In bocca è pieno e caldo, con una fitta trama di tannini che, sebbene ancora non completamente maturi, donano struttura e complessità. Il finale è lunghissimo e lascia in bocca una generale sensazione di dolcezza, accentuata dagli intensi aromi di frutti di bosco percepiti nel retronaso.
Il Sangiovese è un vitigno lunatico, dal carattere a volte suadente, a volte ruvido e scontroso, e saperlo interpretare rappresenta spesso una sfida per i produttori. Per questo viene spesso vinificato insieme ad altre varietà complementari, e per questo, quando mi trovo di fronte ad un Sangiovese che riesce ad esprimere al meglio le sue qualità, ne vengo conquistato.

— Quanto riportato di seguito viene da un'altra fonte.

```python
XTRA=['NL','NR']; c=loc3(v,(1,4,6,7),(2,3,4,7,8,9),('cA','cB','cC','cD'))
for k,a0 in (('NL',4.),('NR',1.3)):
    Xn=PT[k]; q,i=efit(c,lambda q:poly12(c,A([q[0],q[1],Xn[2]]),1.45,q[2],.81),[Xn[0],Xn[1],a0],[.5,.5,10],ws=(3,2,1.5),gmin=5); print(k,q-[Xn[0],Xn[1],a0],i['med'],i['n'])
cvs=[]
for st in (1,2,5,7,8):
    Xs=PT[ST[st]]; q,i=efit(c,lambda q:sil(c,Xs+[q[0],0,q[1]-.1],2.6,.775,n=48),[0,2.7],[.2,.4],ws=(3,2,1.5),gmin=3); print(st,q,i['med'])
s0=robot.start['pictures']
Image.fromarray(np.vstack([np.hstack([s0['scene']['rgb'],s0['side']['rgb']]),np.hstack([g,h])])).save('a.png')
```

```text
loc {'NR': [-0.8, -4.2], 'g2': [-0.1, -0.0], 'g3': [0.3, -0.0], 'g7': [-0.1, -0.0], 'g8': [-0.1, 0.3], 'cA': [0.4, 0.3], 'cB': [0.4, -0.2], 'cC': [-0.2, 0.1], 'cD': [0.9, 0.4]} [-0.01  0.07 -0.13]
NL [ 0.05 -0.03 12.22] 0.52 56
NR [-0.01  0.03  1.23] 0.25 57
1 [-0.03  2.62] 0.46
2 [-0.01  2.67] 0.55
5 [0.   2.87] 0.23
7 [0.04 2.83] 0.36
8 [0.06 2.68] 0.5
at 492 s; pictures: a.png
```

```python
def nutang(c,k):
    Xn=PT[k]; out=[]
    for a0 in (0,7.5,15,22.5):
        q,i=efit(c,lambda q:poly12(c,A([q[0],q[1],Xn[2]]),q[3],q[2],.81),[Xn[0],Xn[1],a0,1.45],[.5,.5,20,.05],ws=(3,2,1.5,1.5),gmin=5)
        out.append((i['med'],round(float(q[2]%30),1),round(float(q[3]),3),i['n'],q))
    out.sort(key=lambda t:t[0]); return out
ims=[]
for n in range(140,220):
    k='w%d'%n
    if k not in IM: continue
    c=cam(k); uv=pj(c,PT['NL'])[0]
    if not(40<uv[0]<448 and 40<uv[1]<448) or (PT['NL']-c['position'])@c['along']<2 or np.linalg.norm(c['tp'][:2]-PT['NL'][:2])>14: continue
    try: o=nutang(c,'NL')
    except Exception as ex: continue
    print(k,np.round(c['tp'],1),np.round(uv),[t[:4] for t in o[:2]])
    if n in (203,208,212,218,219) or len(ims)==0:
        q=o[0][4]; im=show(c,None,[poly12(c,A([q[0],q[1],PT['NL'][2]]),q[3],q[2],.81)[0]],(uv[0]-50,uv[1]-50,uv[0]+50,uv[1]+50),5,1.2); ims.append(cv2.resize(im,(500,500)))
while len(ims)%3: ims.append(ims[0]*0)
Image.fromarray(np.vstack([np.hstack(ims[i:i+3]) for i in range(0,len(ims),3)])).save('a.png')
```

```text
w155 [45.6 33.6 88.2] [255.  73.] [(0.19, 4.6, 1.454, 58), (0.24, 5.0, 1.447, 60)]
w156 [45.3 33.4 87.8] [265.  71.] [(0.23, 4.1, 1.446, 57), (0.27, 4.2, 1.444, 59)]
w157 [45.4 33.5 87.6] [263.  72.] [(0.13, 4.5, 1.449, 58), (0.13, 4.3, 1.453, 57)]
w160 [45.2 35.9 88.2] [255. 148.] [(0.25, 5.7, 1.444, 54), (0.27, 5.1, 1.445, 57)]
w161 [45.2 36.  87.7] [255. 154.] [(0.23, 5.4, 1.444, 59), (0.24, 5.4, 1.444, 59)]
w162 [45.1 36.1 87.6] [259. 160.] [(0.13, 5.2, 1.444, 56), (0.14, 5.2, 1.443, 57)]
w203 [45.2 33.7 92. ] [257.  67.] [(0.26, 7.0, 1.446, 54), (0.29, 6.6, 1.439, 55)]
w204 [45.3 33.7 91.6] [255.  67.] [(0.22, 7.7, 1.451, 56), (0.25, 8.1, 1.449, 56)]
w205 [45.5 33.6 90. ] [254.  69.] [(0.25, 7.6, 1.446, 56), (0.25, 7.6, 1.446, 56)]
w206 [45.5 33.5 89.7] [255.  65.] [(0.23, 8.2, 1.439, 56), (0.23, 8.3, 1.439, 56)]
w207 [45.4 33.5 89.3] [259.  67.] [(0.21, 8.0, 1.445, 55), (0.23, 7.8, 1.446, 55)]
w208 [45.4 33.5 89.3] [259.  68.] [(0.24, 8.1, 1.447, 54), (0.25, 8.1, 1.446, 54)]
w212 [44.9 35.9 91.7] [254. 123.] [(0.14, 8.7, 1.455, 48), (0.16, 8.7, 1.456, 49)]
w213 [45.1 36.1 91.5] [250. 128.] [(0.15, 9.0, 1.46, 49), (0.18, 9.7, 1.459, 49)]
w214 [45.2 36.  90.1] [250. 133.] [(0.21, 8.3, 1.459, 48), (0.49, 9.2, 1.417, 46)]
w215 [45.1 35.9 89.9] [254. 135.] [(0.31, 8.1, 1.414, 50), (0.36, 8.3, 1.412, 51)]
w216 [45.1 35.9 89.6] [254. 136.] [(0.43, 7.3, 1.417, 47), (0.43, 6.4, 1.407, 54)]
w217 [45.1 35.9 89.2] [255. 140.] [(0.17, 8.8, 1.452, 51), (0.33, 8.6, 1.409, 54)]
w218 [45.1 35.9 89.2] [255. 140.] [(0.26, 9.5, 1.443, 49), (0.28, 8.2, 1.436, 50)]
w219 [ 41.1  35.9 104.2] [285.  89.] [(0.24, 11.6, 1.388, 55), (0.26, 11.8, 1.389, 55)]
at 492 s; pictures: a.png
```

Il Chianti Riserva 1797, così chiamato in omaggio alla lunga storia che lega la famiglia Nesi a Ghisone, mi ha stupito perché è un Sangiovese riconoscibile, sincero, senza infiocchettamenti, le cui caratteristiche varietali sono esaltate dall’affinamento in legno e in bottiglia. Ha personalità da vendere e, seppure già pronto per essere gustato, dimostra ancora un notevole potenziale di invecchiamento. E’ come una giovane stella dello sport, con davanti un futuro radioso, ma che già regala lampi di pura classe.